HSBC Securities (USA) Inc.

Co-Managers:   

BBVA Securities Inc.

Santander Investment Securities Inc.

SG Americas Securities, LLC

All Securities Offered Hereby   
Total Net Proceeds:    Approximately $4,938.2 million, after deducting underwriting discounts but before deducting estimated offering expenses payable by the Company

No PRIIPs KID – No PRIIPs key information document (“KID”) has been prepared as not available to retail in EEA.

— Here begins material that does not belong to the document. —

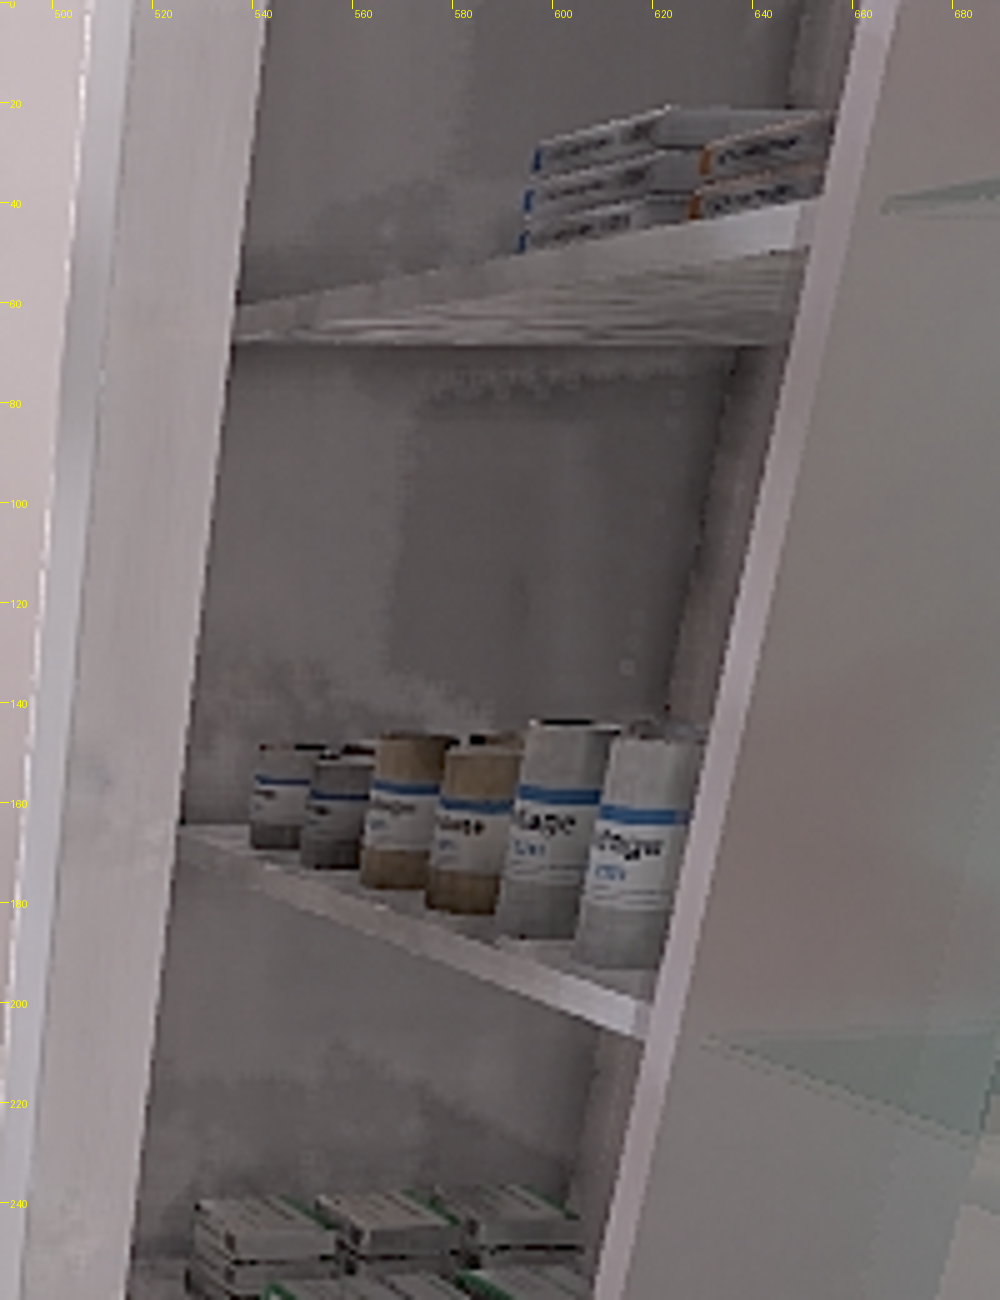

The issuer has filed a registration statement (including a prospectus) with the SEC for the offering to which this communication relates. Before you invest, you should read the prospectus in that registration statement and other documents the issuer has filed with the SEC for more complete information about the issuer and this offering. You may get these documents for free by visiting EDGAR on the SEC website at www.sec.gov . Alternatively, the issuer, any underwriter or any dealer participating in the offering will arrange to send you the prospectus if you request it by calling RBC Capital Markets, LLC toll-free at 1-866-375-6829, by calling Morgan Stanley & Co. LLC toll-free at 1-866-718-1649 or by calling Barclays Capital Inc. toll-free at 1-888-603-5847.

Any legends, disclaimers or other notices that may appear below are not applicable to this communication and should be disregarded. Such legends, disclaimers or other notices have been automatically generated as a result of this communication having been sent via Bloomberg or another system.